15 Animal Facts That Are Too Wild To Tame

Oh, to hibernate for three years like a snail.
15 Animal Facts That Are Too Wild To Tame

The monster swarms have gotten worse over the last year. The government doesn't even know about them, but I'm pretty sure they're coming from another dimension or something, because they're so big and fast.

There was one swarm that got into a town, and they were just eating people alive. I saw it on the news, and then the military started dropping bombs on it to stop them. But it wasn't enough. So we had to do it ourselves. We had to go out there and get eaten by these creatures, so that the military could come save us. We had to die for their freedom.

I've been trying to find a way to kill these monsters for months now, and I finally came across this book. My heart leapt when I saw it -- finally, something that could give us the edge we need in fighting the monster swarms. But, even though, the title said it was about fighting monsters, when I opened it, there was a list of fifteen facts repeated over and over. It went ...

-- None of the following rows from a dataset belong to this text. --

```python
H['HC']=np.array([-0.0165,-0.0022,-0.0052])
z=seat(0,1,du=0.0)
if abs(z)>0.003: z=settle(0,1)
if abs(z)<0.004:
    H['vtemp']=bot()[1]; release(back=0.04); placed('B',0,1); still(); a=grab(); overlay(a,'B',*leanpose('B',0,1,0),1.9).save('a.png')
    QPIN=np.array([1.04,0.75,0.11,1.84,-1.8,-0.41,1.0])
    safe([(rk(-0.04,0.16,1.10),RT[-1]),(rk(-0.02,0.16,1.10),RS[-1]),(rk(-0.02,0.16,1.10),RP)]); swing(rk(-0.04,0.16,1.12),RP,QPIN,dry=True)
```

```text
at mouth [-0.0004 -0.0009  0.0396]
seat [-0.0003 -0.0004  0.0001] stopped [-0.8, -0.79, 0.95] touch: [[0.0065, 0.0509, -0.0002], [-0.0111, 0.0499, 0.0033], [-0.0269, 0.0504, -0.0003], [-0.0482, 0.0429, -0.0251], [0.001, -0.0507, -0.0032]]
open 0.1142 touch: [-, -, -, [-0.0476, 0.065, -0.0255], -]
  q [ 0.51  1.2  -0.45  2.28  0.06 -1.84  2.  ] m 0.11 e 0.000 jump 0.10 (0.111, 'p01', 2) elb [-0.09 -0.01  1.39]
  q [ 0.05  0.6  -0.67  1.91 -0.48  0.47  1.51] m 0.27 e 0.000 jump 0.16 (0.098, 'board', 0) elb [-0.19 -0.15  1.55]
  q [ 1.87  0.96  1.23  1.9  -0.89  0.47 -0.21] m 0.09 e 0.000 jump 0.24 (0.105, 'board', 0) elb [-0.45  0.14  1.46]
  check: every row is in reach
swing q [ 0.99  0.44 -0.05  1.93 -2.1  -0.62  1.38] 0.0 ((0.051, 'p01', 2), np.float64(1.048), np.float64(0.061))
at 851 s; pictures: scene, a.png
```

Cockroaches can be used to relieve pain from a wound.

Crushed cockroaches can be applied to a stinging wound to help relieve the paín. CRACKED.COM However, collecting and uncontrolled uses of therapeutic inverte- brates can put undue pressure on certain highly sought after species.


Gators use rocks in their belly to stay under the water.

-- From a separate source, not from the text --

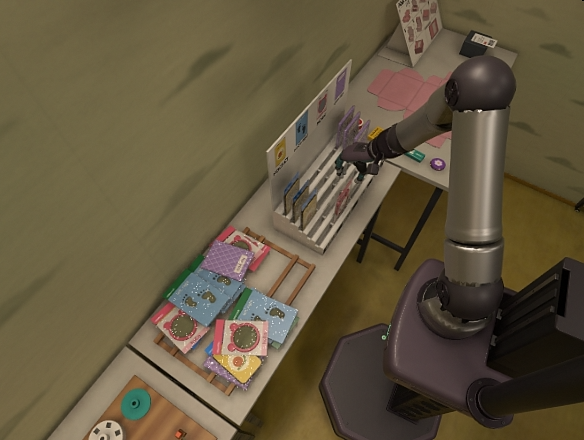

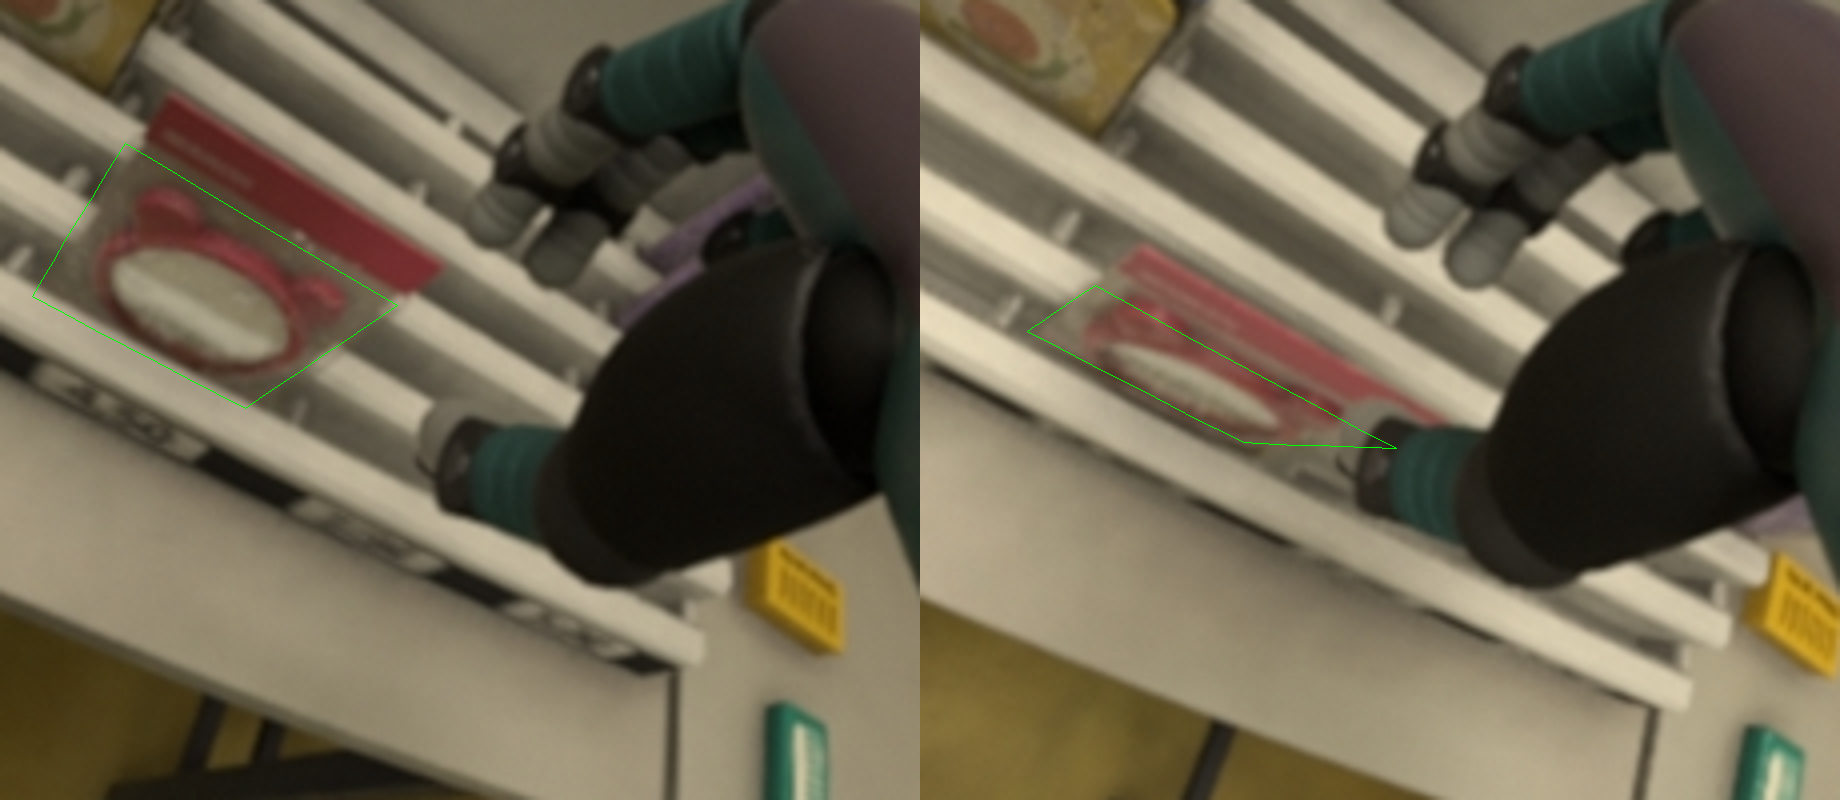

Alligators swallow stones to help them dive deeper and stay underwater longer. CRACKED COM Ingesting stones equal to just 2.5 percent of the alligators' body weight increased the animals' dive time by an average of 88 percent, extending it up to 35 minutes.


A greyhound racing stadium featured cheetahs in the ‘30s.

Cheetahs were raced at Romford greyhound stadium in 1937. CRACKED.COM The big cats were brought to Enlgand and given a year to acclimate and train. If the mechanical hare was released too early, the cheetahs would catch it with ease before the first turn.

NY Times

Ostriches have bigger eyes than brains.

An ostrich's eye is bigger than its brain. CRACKED.COM This does not make them stupid, however - it is not a case of an undersized brain but rather of oversized eyes.


One bird stayed up in the air for 200 days straight.

The longest recorded uninterrupted flight by a bird is more than 200 days. CRACKED.COM One Alpine Swift spent 6.5 months in the air as it hunted flying insects on its wintering range over West Africa. Com- mon Swifts spend most of their time in the air, landing briefly for just a few hours at a time.


Clams can decide which mate will be the male and which will be the female.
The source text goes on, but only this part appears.